Professor Henry Srebrnik

Professor Henry Srebrnik

Monday, March 18, 2019

Iran's Economic Ties with China Deepen

By Henry Srebrnik, [Summerside, PEI] Journal Pioneer

Iranian Foreign Minister Mohammed Javad Zarif and his Chinese counterpart Wang Yi met in Beijing Feb. 19.

Zarif led an Iranian delegation to Beijing that included the speaker of the Majlis, the Iranian parliament, Ali Larijani, and the ministers of finance and petroleum, as well as the CEO of the country’s central bank.

Wang told Zarif he hoped the visit would “deepen the strategic trust between our two countries.” 

Zarif replied that “Our relationship with China is very valuable to us. We consider the comprehensive strategic partnership between Iran and China as one of our most important relations.”

China’s President Xi Jinping also threw his weight behind efforts to build stronger relations between Tehran and Beijing.

“China is seeking to develop strategic wide-ranging relations with Iran,” he said in a meeting with Larijani.

The Majlis speaker pointed to “historical” and “friendly” relations between the two sides and described Beijing as “a reliable partner” for Tehran.

Larijani indicated that Tehran is prepared to cooperate with China’s Belt and Road Initiative.
President Xi’s infrastructure project, launched in 2013, seeks to connect China to global markets by linking Asia and Europe via a set of land and maritime trade routes.

The project is valued at more than one-trillion dollars, spanning over 60 countries across Asia, the Middle East, Europe, and Africa. And Iran is at the geographic and logistical center of this new Silk Road between east and west.

For millennia, Iran has prospered as a trading hub linking east and west. Now, that role is set to expand in coming years.

Iran is now critical to China’s ability to realize its economic ambitions. Other routes to western markets are longer and lead through Russia, potentially a competitor of China.

The proposed 3,200-kilometre route of the new Silk Road begins in Urumqi in western China and continues to Iran, where it will continue northwest through Turkey into Europe.
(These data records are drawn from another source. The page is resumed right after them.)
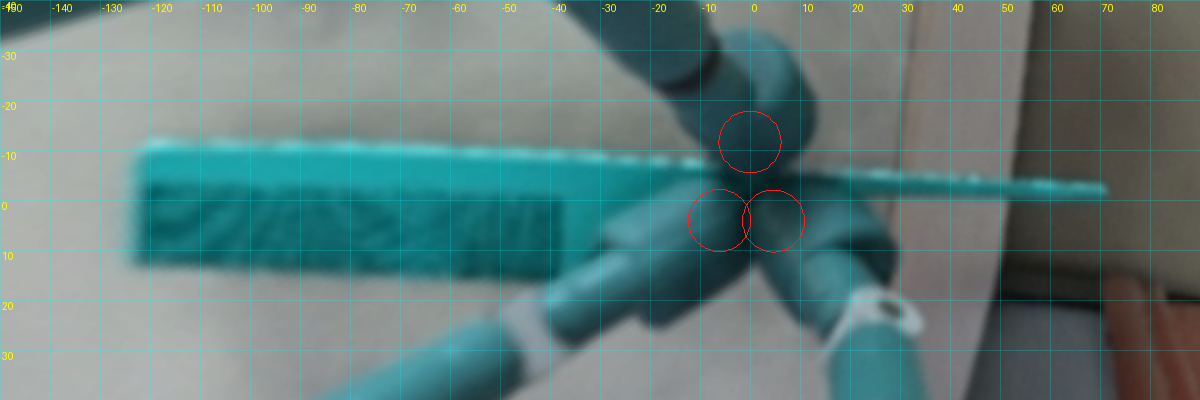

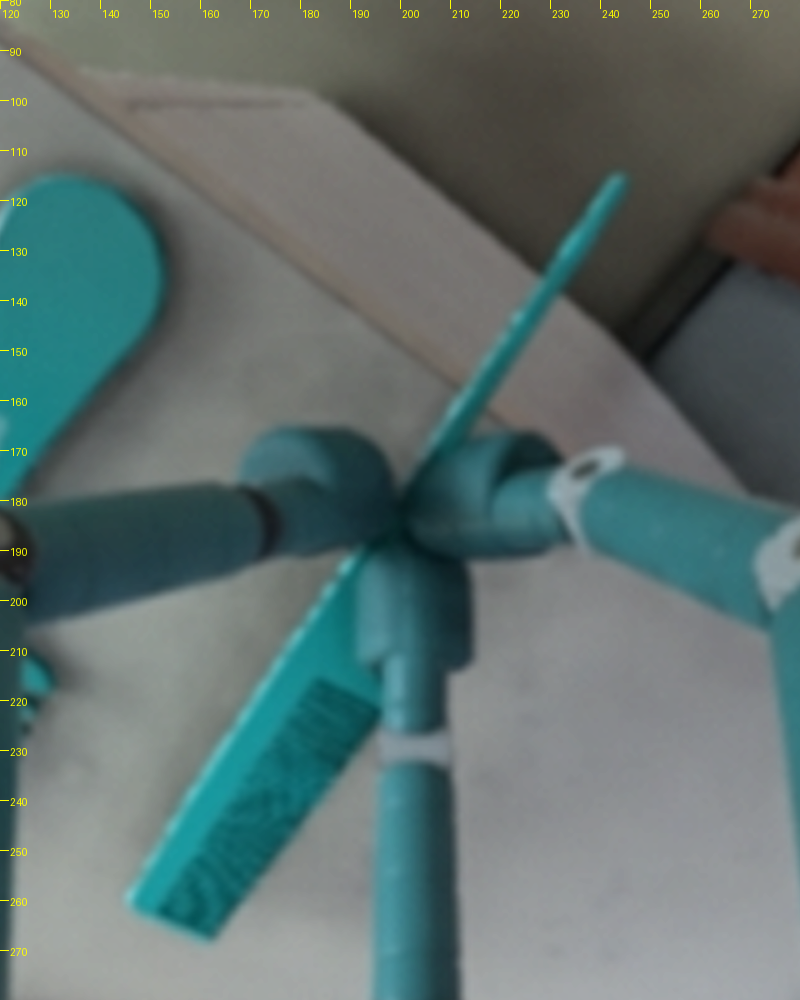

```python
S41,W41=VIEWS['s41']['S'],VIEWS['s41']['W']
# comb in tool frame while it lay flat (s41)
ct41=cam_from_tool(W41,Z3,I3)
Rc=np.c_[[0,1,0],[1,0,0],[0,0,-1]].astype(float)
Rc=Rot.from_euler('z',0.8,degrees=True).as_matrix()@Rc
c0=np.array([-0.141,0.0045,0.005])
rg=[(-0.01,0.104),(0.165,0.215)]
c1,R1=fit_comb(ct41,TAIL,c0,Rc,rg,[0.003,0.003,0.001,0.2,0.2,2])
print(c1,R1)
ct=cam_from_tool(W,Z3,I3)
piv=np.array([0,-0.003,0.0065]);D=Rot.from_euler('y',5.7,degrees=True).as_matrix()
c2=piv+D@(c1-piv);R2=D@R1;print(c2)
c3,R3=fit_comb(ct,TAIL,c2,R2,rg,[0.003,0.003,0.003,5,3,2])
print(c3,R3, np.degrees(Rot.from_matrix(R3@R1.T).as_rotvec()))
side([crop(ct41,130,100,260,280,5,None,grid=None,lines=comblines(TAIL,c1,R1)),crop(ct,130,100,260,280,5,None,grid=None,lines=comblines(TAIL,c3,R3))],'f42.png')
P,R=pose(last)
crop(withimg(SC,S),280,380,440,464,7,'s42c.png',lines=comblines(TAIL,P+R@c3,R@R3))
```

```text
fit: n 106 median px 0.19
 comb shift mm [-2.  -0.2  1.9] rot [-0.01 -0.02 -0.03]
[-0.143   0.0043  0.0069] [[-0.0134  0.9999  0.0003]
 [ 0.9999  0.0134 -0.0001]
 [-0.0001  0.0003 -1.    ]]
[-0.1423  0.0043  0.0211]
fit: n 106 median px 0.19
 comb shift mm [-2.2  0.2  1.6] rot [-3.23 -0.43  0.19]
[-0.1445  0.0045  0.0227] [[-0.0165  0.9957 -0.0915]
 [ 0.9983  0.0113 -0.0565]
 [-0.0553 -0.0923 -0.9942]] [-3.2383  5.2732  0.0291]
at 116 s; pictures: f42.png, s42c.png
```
China and Iran have already cooperated with each other in the construction of some lines on Tehran’s subway, and on the Tehran-Isfahan high-speed railway currently under construction.

Other rail projects will connect Tehran and Mashhad with deep water ports in the country’s south.
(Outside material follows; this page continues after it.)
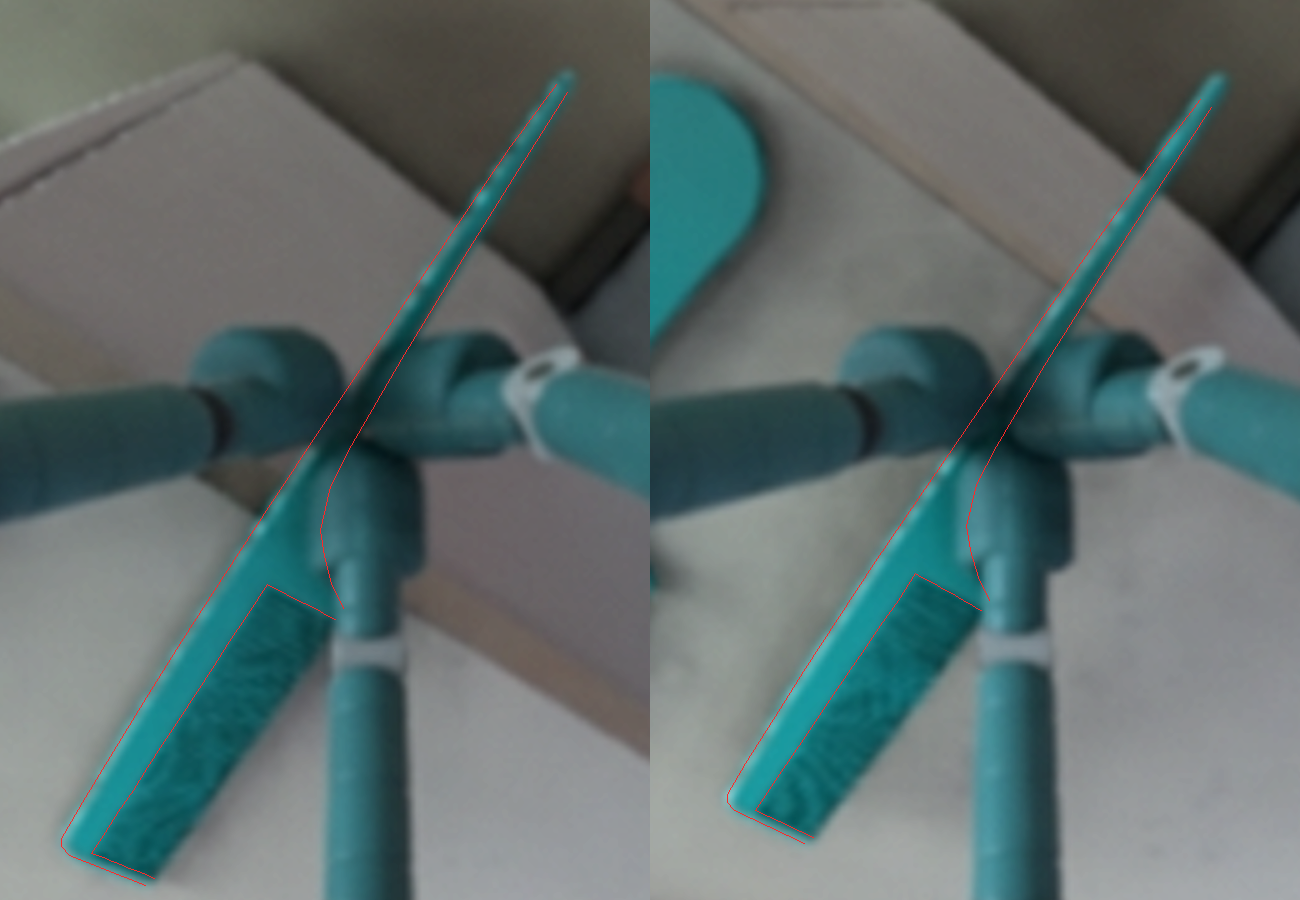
In a 2016 test, China and Iran drove a train from the port of Shanghai in eastern China to Tehran in just 12 days, a journey that takes 30 days by sea. 

In Iran, they used the existing track between Tehran and Mashhad, powered by a slower diesel-powered train. When the new line is opened in 2021, it is expected to accommodate electric trains at speeds up to 200 kilometres an hour.
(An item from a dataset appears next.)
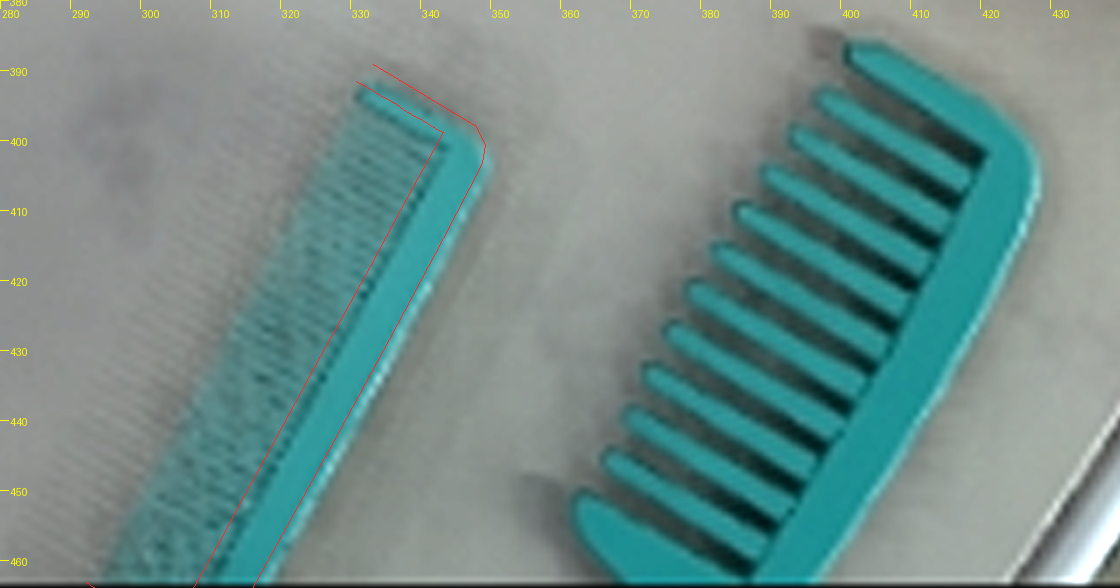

Last November, United States President Donald Trump imposed sanctions on Iran, resulting in a depreciated currency, rampant inflation is rampant, and high unemployment. 

Boosting ties with China and Russia, permanent members of the UN Security Council, would help reduce the impact of U.S. pressure. And China is indeed looking for ways to keep Iran afloat.

 “China has healthy, superb, extensive and stable relations with Iran, particularly in the field of economy, and we want to further expand them,” remarked China’s Assistant Foreign Minister Zhang Jun last summer.

Iran could facilitate China’s relations with the Middle East and Europe via the road, he noted.

As well, joint projects in Iran’s oilfields will help the economic development of both countries. China is an important market for Iranian oil – Beijing imports approximately 10 percent of its oil from Iran -- and because of American sanctions, it is the only source of the large amounts of capital Iran needs to finance critical infrastructure projects.

Today, China is Iran’s most important trading partner. Chinese and Iranian trade is based on everything from energy to arms, from nuclear technologies to Chinese infrastructure investment in Iran, from sunflowers to hijabs.

Chinese state companies are active all over the country, building highways, digging mines and making steel. Tehran’s shops are flooded with Chinese products and its streets full of Chinese cars and buses.

 “China is dominating Iran,” declared Mehdi Taghavi, an economics professor at Allameh Tabataba’i University in Tehran, but he suggested that the “Iranian authorities do not see any drawbacks to being dependent on China. Together, we are moving ahead.”